A rational function is essentially a fraction where both the numerator and the denominator are polynomials. These types of functions are quite prevalent in mathematics because they can model a variety of real-world situations. In our specific exercise, we are working with the rational function \( \frac{-3x^2 -3x + 27}{(x+2)(2x^2 + 3x - 9)} \).
The numerator here is \(-3x^2 - 3x + 27\) and the denominator is \((x+2)(2x^2 + 3x - 9)\).

To perform partial fraction decomposition, we focus on breaking down this rational function into simpler fractions that are easier to manage, analyze, and integrate. This process is especially useful in calculus for techniques such as integration, where dealing with simple fractions is often more straightforward than handling complex ones. The main goal is to rewrite the original function as a sum of simpler fractions, facilitating various mathematical operations.

A system of equations is a set of equations with multiple variables that you solve simultaneously. In partial fraction decomposition, a system of equations arises when you match coefficients from the expanded equation of your rational function to your decomposed fractions.

In this exercise, after expanding and rearranging terms, we get three linear equations:

• For \(x^2\): \(2A + B = -3\)
• For \(x\): \(3A + 2B + C = -3\)
• For constants: \(-9A + 2C = 27\)

Solving this system involves expressing one variable in terms of others and substituting back until all variables, \(A\), \(B\), and \(C\), are found. This step is crucial as it ensures the decomposition accurately represents the original rational function. Managing this system correctly allows for determining the coefficients which transform the function into its decomposed form without altering its mathematical properties.

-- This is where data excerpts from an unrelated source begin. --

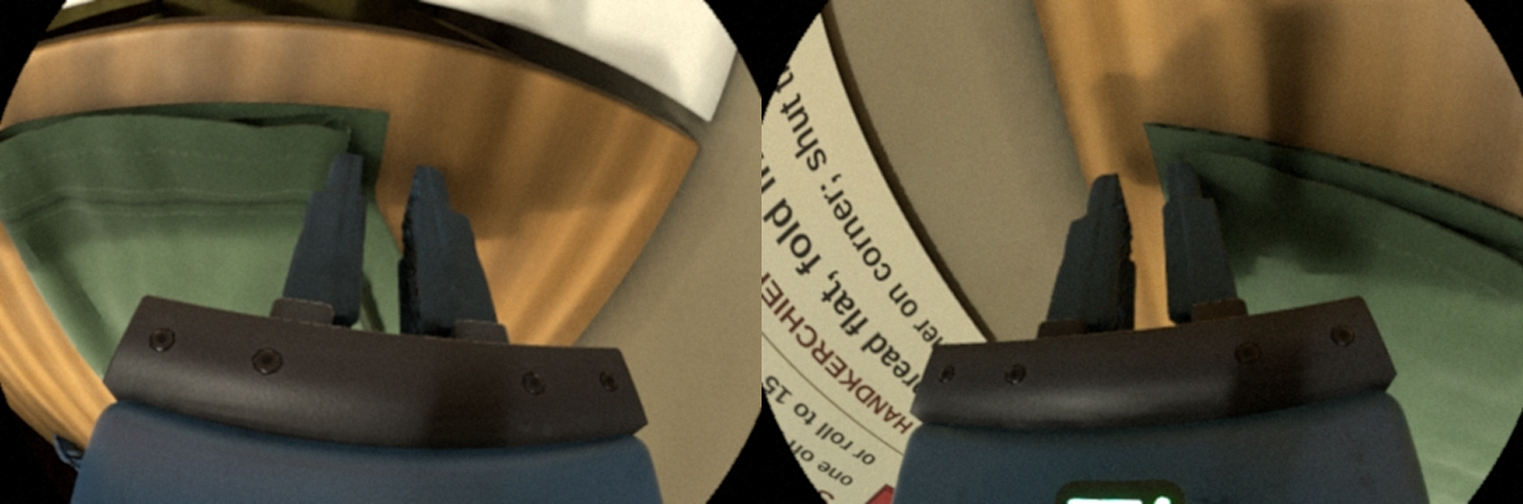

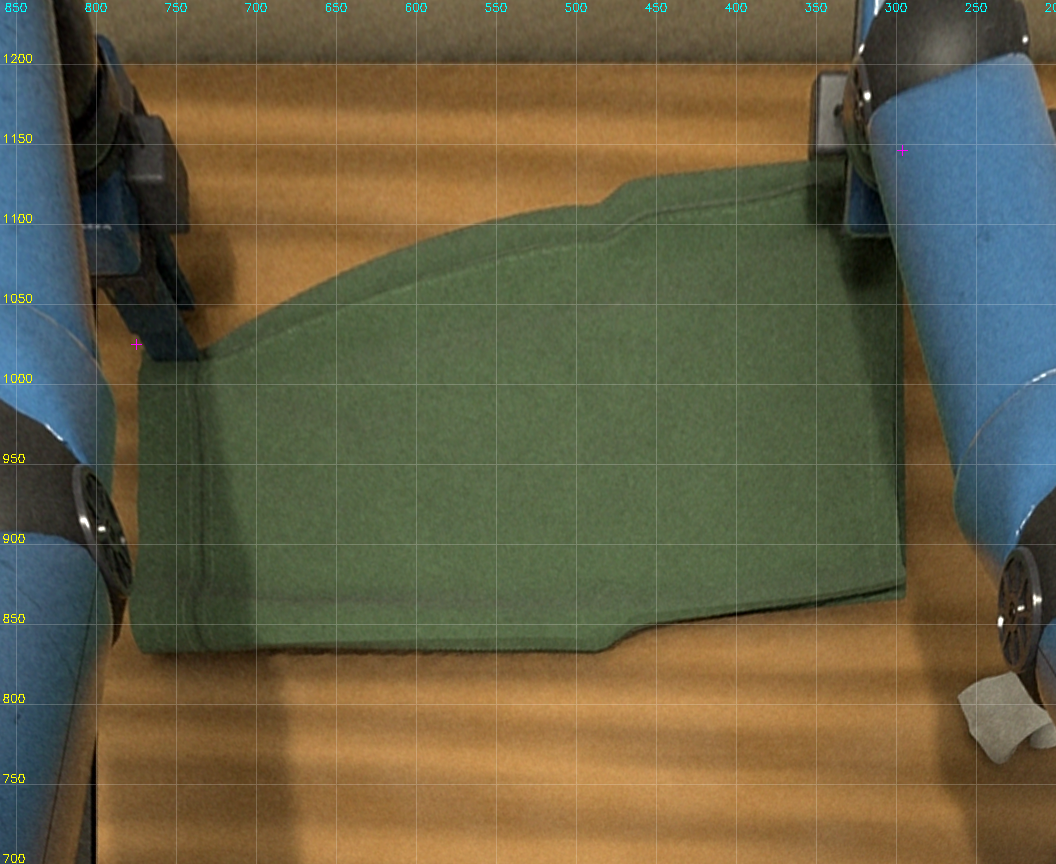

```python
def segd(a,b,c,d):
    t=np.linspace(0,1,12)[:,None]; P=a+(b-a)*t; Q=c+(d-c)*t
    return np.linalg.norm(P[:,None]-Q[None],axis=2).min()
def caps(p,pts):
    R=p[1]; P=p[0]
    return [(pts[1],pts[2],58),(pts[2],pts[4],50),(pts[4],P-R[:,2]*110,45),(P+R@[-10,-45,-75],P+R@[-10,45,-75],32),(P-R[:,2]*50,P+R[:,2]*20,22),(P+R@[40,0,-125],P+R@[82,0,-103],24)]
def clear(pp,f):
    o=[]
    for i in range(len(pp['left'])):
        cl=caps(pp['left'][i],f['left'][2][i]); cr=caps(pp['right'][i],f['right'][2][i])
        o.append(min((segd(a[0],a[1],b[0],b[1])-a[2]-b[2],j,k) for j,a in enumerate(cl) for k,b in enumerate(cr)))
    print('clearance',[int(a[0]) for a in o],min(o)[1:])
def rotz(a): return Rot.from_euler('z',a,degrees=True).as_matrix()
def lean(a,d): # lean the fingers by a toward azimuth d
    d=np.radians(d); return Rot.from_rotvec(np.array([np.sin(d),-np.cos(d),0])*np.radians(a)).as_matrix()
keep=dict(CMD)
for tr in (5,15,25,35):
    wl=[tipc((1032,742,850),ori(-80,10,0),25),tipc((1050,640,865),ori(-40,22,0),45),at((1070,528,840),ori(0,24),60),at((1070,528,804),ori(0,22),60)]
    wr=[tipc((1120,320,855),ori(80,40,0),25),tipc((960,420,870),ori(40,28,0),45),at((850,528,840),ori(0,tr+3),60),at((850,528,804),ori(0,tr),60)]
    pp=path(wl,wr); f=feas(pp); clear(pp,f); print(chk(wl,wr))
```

Denominator factorization involves breaking down the denominator of a rational function into its simplest factors. This step is crucial in partial fraction decomposition because the factorized form dictates how to set up the fractions for decomposition.

In our example, the denominator \((x+2)(2x^2+3x-9)\) is partially factorized. While \((x+2)\) is linear and cannot be reduced further, \(2x^2 + 3x - 9\) was checked for further factorization, but it was determined that it cannot be factored over the reals.

The inability to factor the quadratic further guides how the decomposition is set up: linear factors take a simple constant in the numerator, while higher degree polynomials, like the irreducible quadratic, take a linear numerator. Therefore, we write the decomposition as \( \frac{A}{x+2} + \frac{Bx+C}{2x^2+3x-9} \), allowing us to proceed with finding the unknown constants that satisfy this equation.